By Megan Stouffer, New England Botanic Garden Staff
July 2023
As July rolls around, the phrase ‘Plastic Free July’ may once again surface as a popular topic across news outlets, social media, and social circles. Plastic Free July—a month when individuals and organizations challenge themselves to reduce plastic use—attempts to make limiting reliance on plastics fun and enjoyable while, hopefully, creating habits that remove plastics from everyday use altogether.

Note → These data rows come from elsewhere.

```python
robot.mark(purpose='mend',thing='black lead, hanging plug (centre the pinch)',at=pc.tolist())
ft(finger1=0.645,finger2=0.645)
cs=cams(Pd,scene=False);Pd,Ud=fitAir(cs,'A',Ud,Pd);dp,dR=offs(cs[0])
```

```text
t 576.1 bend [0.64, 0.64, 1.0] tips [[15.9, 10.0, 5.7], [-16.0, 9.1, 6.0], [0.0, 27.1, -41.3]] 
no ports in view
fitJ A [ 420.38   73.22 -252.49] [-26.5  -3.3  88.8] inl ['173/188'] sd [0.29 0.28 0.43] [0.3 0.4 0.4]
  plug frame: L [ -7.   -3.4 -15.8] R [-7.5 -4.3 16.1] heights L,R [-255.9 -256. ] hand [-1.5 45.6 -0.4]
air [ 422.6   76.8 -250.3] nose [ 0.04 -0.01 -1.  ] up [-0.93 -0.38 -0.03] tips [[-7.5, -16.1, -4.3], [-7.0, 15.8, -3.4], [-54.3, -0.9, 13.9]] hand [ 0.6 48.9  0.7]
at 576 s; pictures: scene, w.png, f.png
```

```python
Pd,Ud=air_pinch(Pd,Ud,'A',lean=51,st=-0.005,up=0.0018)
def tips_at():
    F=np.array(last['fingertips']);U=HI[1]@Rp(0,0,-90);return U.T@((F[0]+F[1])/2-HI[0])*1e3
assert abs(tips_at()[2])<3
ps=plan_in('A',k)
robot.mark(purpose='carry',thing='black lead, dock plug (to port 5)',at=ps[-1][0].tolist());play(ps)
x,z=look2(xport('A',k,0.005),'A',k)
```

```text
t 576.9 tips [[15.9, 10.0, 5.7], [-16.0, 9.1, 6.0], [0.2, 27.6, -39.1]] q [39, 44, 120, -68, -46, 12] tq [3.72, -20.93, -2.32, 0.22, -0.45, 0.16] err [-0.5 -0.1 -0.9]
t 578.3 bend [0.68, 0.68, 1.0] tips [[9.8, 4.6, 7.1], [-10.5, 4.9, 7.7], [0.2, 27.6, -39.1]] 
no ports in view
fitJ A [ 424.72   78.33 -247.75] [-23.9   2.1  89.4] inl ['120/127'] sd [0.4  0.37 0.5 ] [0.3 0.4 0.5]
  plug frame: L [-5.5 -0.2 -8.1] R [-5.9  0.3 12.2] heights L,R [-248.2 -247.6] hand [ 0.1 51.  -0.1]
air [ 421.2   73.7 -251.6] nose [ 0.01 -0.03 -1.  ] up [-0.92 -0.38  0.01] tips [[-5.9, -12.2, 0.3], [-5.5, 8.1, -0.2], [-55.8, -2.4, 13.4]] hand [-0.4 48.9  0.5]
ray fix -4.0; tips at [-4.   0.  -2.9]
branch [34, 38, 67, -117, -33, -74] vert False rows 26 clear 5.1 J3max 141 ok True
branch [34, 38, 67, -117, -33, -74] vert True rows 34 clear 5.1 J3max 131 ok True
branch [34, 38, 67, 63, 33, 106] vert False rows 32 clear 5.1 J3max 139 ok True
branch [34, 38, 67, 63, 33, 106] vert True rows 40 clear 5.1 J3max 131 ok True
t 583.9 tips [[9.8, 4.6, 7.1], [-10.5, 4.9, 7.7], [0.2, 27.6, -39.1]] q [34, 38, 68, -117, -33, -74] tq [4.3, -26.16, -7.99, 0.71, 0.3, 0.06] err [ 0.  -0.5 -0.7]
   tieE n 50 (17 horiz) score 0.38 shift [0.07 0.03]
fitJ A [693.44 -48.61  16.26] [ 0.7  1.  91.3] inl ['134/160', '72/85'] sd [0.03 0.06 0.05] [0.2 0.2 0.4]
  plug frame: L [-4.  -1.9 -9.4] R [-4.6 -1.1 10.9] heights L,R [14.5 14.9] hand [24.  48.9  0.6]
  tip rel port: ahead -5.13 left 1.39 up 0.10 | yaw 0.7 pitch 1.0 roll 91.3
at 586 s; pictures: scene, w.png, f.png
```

Millions around the world get involved in the challenge by swapping their disposable coffee cups for travel mugs, bringing reusable utensils instead of using disposable ones, and taking their own bags to grocery stores, forgoing the plastic ones. While the campaign, spearheaded by the Plastic Free Foundation, originated in 2011, the problem of plastic use has been discussed for decades. Each year, the world produces over 400 million tons of plastic waste. Of that waste, more than 40% is single-use and a resounding 79% will sit in landfills or the natural environment. Only 9% of all plastic ever created has been recycled. And if this weren’t bad enough, plastic production requires petroleum, a fossil fuel that accelerates climate change.
New England Botanic Garden strives to do its part in the fight to curb greenhouse gas emissions and better steward the environment, but plastics present one of the biggest challenges to our sustainability efforts. Items such as plant pots and other packaging materials are not easily recyclable, nor do they come with easily available plastic-free alternatives. For our horticulture team, the alternatives they test largely fail to meet their needs. Biodegradable plant pots, for example, often fall apart in the greenhouse before the sprouted plants can be transferred into garden beds.
We aren’t without success. The Garden has removed all plastic bottles from the grounds, prompting guests and staff alike to bring their own bottles. (Around the world, almost a million plastic water bottles are sold each minute.) The café uses biodegradable utensils and dishware. The Garden Shop has also removed plastic bags from their inventory. And the horticulture team does their best in reusing plastic pots, often collecting and donating them to local garden clubs, in order to decrease the amount that ends up in the trash. However, all this work still falls short when individual users, rather than producers, carry the most responsibility for where plastics end up.
The current system of plastics is a broken one. Currently, not everyone has equal access, opportunity, and resources to choose options that are more sustainable or plastic free. It will take all of us to continue the conversation and push for the development of better alternatives to plastic, as well as more sustainable development opportunities within our cities and communities and policies in government. This Plastic Free July, we hope you’ll learn more about the complex problem of plastics.
Megan Stouffer is the Digital Marketing Coordinator at New England Botanic Garden at Tower Hill located in Boylston, MA. She has been with the organization since 2021 and primarily works on the Garden’s social media and email marketing content. Megan earned her BS in Public Relations at Slippery Rock University and is finishing her MS in Environmental Studies and Sustainability at Unity Environmental University. Her professional interests include climate change communication, environmental interpretation, and inclusive storytelling.